少し移動すると、くいくいと手綱が引かれた。
手綱を長く持ち直してやると、食べ始めた。
良い食いっぷりである。
俺の腹が鳴った。
こちらを見てブルルンとなくエックさん。
腹減ってるなら、食えば? 的な視線だろうか。
「ユージア!?」
シルスの声。
声の方を向いた。彼女は岩の裏手にいる。
エックもそちらへ向くが、食い続けたままだ。
「どうした、シルス。俺はここだ」
シルスの所へ戻ろうかと考えていると、彼女が姿を出した。
「起きたなら、声を掛けてくれれば良かったのに。心配するじゃない!」
「よく寝てたからさ。俺、昨日起きなかったんだけど見張りずっとしててくれたんだろ?」
「違うわ、途中で——」
「オレサマ トウジョウ」
そういう事か。
空から飛来した黄色の影。
相変わらずの甲斐性っぷりである。
「お前が見張りをしててくれたのか。ほんと出来たインコ様だな」
「オウオウ モット ホメロ! ソシテ クエ!」
ピィが投げ寄越して来たのは、見慣れた赤い実だ。
わざわざ森から持ってきたのだろうか。
「二の轍は踏まないぜ」
腕全体を使い軽く衝撃を殺し、更に魔素を操作して柔らかく受け止めた。
なんとか潰さずに済んだ。
「ヤルヨウニナッタナ」
「プウの弟子は伊達じゃない」
俺の返答に、ピィが仰々しく翼を広げて応じた。
シルスがキラキラした目で見ている。
「なんか、良いわ! 男同士の好敵手って感じね!」
「シツレイダナ オレハ メスダ!」
「え!? ご、ごめんなさい」
「キニスンナ」
え、そうだったの?
インコだしどっちでも良いか。
よく動いてたから、てっきりオスかと思ってた。
そういえば、人懐こいオスと違って結構人見知りしたっけか。
「ドッチモ イケルシナ」
……ほんとかよ。
シルスがきょとんとした顔でピィを見ている。
たぶん意味が分かってない。
そして俺も意味が分からない。とりあえず放置だ。
「ピィ、プウ達の様子はどうだ?」
「オバカプウ ベッコベコニ ヘコンデル」
「まじで」
そんなに俺のことが心配なのか?
いや、もしかしたら出発時にシルスと抱かせたからか。
せっかく知った幸せを直後に失ったのだ。
ある意味、ひどい仕打ちだったかもしれない。
……ままならんな。
思ったが、ピィから直接話を聞けば手紙をやり取りする必要が無い。
文字が書けないから、手紙での情報伝達の際は必ずタハディとシルスがセットになる。
二人にはそこまで隠し立てするようなことは無いと思うが、直接ピィに伝えてもらえるなら何の気兼ねもない。
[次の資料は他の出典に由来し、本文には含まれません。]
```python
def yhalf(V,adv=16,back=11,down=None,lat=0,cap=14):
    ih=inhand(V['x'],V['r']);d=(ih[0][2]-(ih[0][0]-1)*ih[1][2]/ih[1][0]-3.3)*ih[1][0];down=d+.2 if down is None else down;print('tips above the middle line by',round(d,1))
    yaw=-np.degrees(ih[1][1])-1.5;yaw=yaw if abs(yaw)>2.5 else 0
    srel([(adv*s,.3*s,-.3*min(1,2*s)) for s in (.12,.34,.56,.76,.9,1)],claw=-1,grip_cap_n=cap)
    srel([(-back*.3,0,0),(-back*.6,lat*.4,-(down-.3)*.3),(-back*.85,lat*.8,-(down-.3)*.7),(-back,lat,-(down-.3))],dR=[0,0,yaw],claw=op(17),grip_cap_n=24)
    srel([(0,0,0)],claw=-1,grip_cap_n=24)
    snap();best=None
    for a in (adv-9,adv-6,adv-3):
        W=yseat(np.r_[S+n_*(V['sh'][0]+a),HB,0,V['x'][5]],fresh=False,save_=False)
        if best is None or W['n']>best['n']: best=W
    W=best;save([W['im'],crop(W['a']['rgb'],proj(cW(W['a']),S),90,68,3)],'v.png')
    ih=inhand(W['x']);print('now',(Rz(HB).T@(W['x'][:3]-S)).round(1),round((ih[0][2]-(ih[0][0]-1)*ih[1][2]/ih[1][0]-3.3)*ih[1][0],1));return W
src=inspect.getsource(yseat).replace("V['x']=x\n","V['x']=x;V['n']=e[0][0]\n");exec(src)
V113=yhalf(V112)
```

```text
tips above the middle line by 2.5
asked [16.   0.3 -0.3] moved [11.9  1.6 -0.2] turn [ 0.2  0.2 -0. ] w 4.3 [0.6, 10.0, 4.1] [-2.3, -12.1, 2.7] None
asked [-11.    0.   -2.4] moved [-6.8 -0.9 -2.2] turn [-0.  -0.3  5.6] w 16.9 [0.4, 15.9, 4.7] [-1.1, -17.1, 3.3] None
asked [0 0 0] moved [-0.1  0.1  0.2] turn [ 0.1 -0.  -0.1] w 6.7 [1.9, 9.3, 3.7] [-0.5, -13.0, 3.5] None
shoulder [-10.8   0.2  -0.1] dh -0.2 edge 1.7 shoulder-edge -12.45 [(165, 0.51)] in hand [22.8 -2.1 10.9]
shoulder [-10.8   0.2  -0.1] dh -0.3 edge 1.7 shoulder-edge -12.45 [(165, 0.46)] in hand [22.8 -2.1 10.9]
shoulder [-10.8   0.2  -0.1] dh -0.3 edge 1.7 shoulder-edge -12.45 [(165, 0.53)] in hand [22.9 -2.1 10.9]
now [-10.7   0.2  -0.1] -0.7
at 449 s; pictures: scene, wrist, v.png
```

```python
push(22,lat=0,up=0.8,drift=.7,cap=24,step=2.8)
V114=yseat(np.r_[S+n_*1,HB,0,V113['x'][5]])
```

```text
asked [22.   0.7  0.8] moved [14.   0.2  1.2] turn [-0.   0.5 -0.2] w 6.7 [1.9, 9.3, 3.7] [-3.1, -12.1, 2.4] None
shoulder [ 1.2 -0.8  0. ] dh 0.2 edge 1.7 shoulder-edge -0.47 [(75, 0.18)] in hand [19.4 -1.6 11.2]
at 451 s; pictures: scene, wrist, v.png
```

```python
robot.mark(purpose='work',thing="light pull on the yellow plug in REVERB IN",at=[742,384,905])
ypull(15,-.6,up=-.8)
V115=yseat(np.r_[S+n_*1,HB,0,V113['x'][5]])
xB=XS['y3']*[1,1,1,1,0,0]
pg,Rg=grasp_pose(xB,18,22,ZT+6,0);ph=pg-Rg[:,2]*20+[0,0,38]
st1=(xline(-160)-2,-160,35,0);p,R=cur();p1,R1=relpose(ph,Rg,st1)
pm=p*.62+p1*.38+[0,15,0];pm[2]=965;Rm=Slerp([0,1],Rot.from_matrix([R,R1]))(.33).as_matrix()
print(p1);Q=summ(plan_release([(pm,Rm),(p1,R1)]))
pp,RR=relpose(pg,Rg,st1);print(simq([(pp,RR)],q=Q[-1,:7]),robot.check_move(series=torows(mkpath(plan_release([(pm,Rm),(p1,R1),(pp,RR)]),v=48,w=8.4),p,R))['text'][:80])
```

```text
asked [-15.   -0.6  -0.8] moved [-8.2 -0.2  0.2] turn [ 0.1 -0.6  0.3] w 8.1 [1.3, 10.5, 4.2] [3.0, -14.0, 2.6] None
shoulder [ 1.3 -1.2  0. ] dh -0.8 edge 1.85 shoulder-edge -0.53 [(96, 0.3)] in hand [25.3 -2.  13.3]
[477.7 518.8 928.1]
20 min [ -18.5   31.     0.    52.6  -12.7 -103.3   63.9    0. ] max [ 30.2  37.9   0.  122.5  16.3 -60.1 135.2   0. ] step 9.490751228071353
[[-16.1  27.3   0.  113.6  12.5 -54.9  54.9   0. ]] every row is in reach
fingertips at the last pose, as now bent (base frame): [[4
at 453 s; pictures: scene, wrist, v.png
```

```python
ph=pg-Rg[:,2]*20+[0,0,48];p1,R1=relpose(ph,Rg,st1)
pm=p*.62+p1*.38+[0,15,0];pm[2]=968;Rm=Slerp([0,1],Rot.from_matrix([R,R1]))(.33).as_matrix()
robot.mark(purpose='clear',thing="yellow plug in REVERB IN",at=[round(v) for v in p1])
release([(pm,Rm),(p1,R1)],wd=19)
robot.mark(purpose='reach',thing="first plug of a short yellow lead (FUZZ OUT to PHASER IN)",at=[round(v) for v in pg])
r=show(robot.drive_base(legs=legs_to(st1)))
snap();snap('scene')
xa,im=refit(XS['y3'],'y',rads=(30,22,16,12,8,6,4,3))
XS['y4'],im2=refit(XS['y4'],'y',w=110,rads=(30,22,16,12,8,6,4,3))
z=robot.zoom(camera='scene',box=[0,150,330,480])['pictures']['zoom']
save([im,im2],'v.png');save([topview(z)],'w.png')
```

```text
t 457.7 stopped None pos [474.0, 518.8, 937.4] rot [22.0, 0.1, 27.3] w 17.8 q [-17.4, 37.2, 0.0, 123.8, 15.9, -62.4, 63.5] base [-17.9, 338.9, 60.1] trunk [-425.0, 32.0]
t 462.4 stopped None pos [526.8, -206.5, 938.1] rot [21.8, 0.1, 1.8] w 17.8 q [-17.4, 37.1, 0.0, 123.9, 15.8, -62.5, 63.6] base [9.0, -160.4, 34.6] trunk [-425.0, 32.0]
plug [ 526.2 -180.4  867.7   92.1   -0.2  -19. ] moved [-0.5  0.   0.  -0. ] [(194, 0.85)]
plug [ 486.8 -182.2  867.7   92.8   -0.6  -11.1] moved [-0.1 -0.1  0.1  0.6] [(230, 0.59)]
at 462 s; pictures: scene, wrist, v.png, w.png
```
「ピィは、このくらいの距離の移動だったら問題ないか?」
「ナイナ ヒビセイチョウヨ オマエモ キバレヨ」
「精進します」
聞くと、魔素視を使えば夜でも問題なく飛べるらしい。
何とも頼もしい限りだ。
しかも、
「アザヤカナル ワレヲ タタエヨ」
「とてもキレイだわ!」
体に纏わせた魔素に影響させ、可視光に作用して色を変えられるようだ。
七色に変化しているピィを見て、シルスが目を輝かせている。
目に痛いプリズムインコである。
「ピィ、その辺にしておけ。馬が怯えてる」
「ビヲ カイセヌ オロカモノヨ……」
ピィの色が元に戻ったのを確認して、聞いてみる。
「このまますぐに戻るのか? 俺たちは食事したら出発するが」
シルスへ視線を向けると、彼女は頷き返した。
「ソウダナ オマエラ オソイシ マタユウグレドキニ コッチクル」
「分かった。宜しく」
そう言うと、早速ピィは空へと舞い上がる。
飛びながら色が灰色になって、視認が難しくなった。
色変え、想像以上に効果あるな。
「ユージア、そのままエックに食べさせててくれるかしら」
「構わんよ」
「私はスープ温めて、片付け進めておくわ」
「了解」
しばらくエックに草を食ませて待っていると、シルスが声をかけてきた。
俺はエックを連れて戻って、雨よけの下に繋ぎとめる。
「おー、やっぱいい匂いだな」
「あと小鳥さんが持ってきてくれた赤い実もあるわ」
見ると、赤い実が五個ほど置いてある。
赤い実は一つがリンゴほどもあるのに、よくもまあ運んできたものだ。
それなりの距離があるはずだが。
……人に見られたら、かなり不可思議な光景に見えるんじゃなかろうか。
座ると、シルスが木の器を渡してくれた。
煮るのに使っていた鍋は、洗って伏せられている。
相変わらず手際が良い。
俺も食べながら、シルスの調整に使う黒薬を用意しようとしたら、
「ユージア! 食事の時は他の事しちゃダメよ!」
と怒られた。
シルスは、食事中のマルチタスクを許さない派教育を受けてきたようだ。
「二人の時は警戒しつつ食事。
三人以上なら、少なくても一人は警戒よ!
食事中は、とても注意が散漫になるわ。
私たちは、まだまだ未熟だもの、基本は守らなきゃ」
ああ、そう言うことか。
冒険者の心得的な。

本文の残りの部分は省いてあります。